• Sat. Feb 24th, 2024

Kraken to end its crypto-staking services in the U.S. – here’s why

  • Kraken is ending crypto-staking services to settle with the U.S. SEC.
  • It will also pay $30 million in penalties as part of that settlement.
  • The development casts doubt upon Coinbase that also offers staking.

Kraken – the U.S. based crypto exchange was in focus today on reports that it’s bringing down the curtain on its crypto-staking operations.

Kraken to pay $30 million in penalties to settle charges

Kraken was facing an investigation from the U.S. Securities and Exchange Commission over selling unregistered securities.

The Kraken staking programme is offered and sold as a security. Staking-as-a-service providers must register and provide full, fair, and truthful disclosure and investor protection.

On Thursday, the crypto exchange agreed to end the said operations to settle those charges.

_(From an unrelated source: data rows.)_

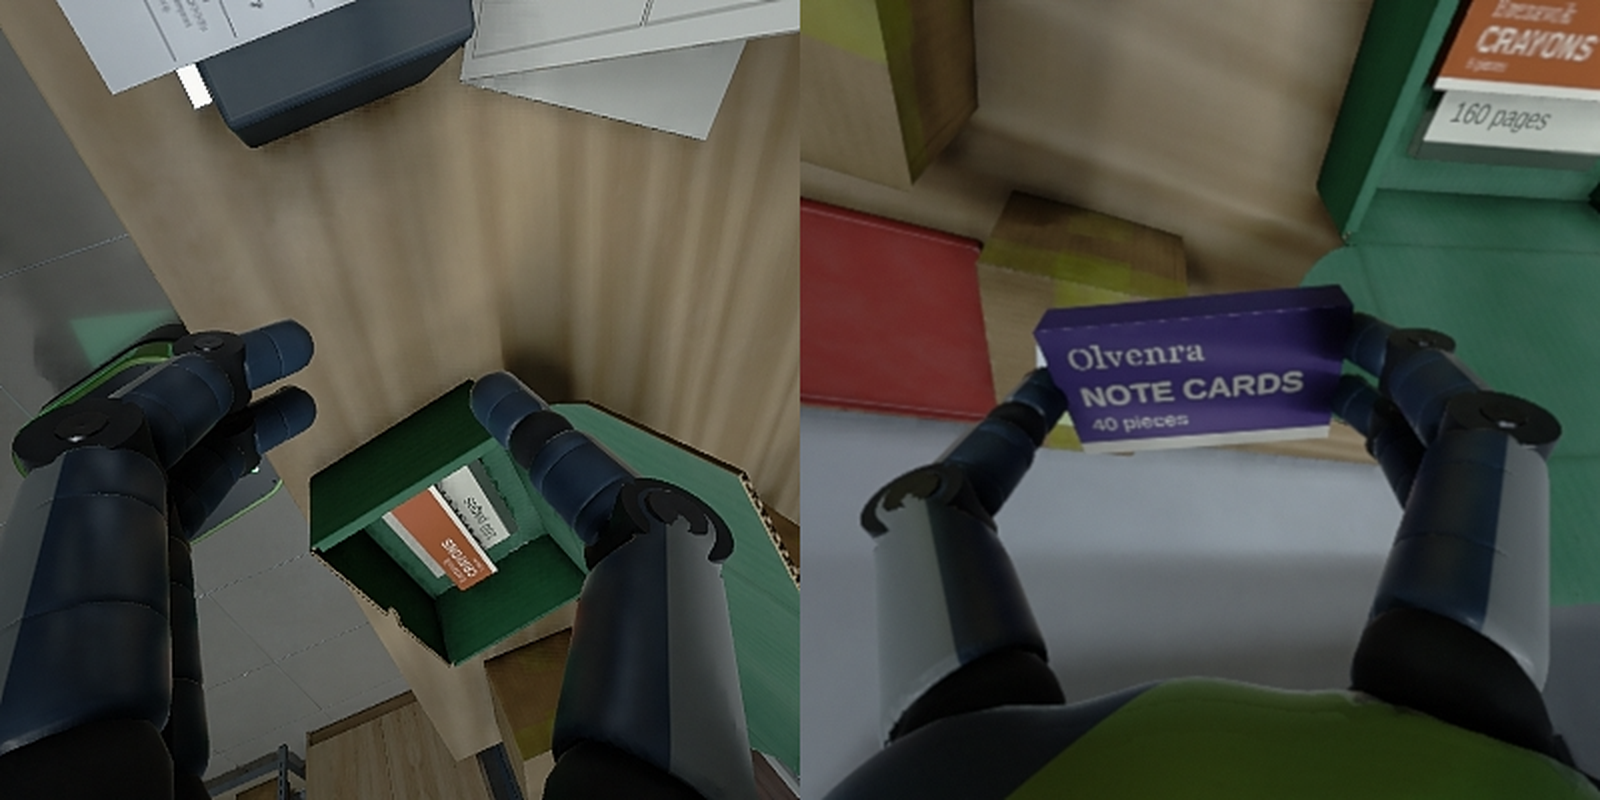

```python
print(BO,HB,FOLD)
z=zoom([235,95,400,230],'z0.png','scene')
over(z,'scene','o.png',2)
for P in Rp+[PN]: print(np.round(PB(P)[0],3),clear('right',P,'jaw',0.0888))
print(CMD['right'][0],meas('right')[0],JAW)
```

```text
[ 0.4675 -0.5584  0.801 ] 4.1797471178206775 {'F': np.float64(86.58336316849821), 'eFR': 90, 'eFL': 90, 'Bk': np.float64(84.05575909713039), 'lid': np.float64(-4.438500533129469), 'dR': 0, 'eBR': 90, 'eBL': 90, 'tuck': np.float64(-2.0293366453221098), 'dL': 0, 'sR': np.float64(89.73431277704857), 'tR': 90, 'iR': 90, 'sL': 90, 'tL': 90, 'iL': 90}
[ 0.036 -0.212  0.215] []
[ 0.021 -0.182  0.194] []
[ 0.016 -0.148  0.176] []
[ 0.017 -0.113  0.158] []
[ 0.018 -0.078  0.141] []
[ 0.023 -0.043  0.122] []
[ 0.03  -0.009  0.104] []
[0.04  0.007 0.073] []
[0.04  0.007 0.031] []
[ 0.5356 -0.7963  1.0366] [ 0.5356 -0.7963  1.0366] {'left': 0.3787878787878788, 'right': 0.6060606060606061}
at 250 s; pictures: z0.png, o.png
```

Kraken will pay $30 million in penalties as well even though it refrained from admitting to or denying the allegations.

The development marks the first regulatory crackdown on staking; a service that’s been quite popular with the crypto exchanges.

Non-U.S. clients will still have access to staking services

Kraken offered a whopping 20% annual percentage yield on staking with payments sent to clients twice per week. On Twitter, Gary Gensler – Chair of the U.S. SEC said in a video message today:

When a company or platform offers you these kinds of returns, whether they call their services lending, earn, rewards, APY or staking – that relationship should come with protections of the federal securities laws.

The crypto exchange did confirm, however, that its staking services will remain available to clients outside of the Unites States through a different subsidiary.

Today’s settlement also casts doubt upon Coinbase Global Inc that offers staking services in the United States as well. Its shares closed the regular session down nearly 15% on Thursday.